Different travel experience

No longer limited to local trips, running tours again sure counts as a different travel experience. After a 2-year hiatus that saw the entire travel and hospitality industry come to a halt, it finally has all come to life again.

Travel is different
First tour since end of 2019 season: Keukenhof in full bloom!

Being back on tour is a great feeling and I haven’t stopped smiling yet since hitting the road in early April. Quite tellingly, every soul in the industry I’ve met so far has expressed the same relief and joy over seeing visitors again. I am clearly not the only one sporting a smile!

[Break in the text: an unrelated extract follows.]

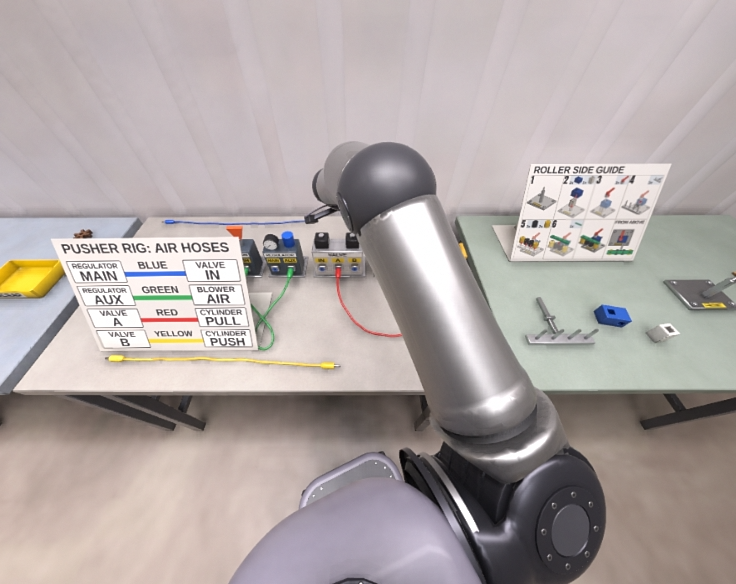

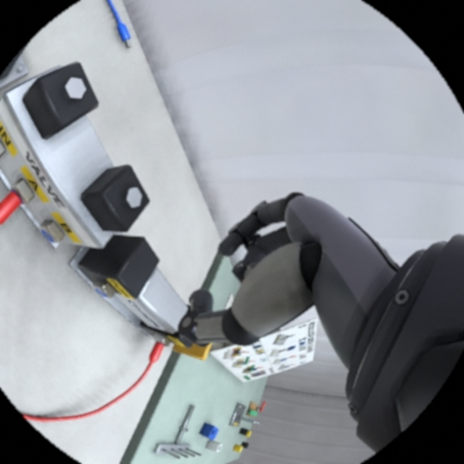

But it is a changed landscape… and we will have to contend with the longer term fall-out for a little longer yet.

A different way to travel

The hospitality industry is probably one of the hardest hit by the pandemic, with ongoing impact. While almost no travel restrictions in the form of tests and additional admin like PLFs remain in Europe, the testing requirement still dissuades some long-haul visitors. The potential travel ban and enforced extended stay is particularly tricky for our American friends yet. The nagging thought of not getting the all clear in the form of a negative test result makes the anxiety levels decidedly go up as a tour nears its end. The good news is that so far, only one out of about 60 of my guests, spread across 4 tours and 5 countries has tested positive.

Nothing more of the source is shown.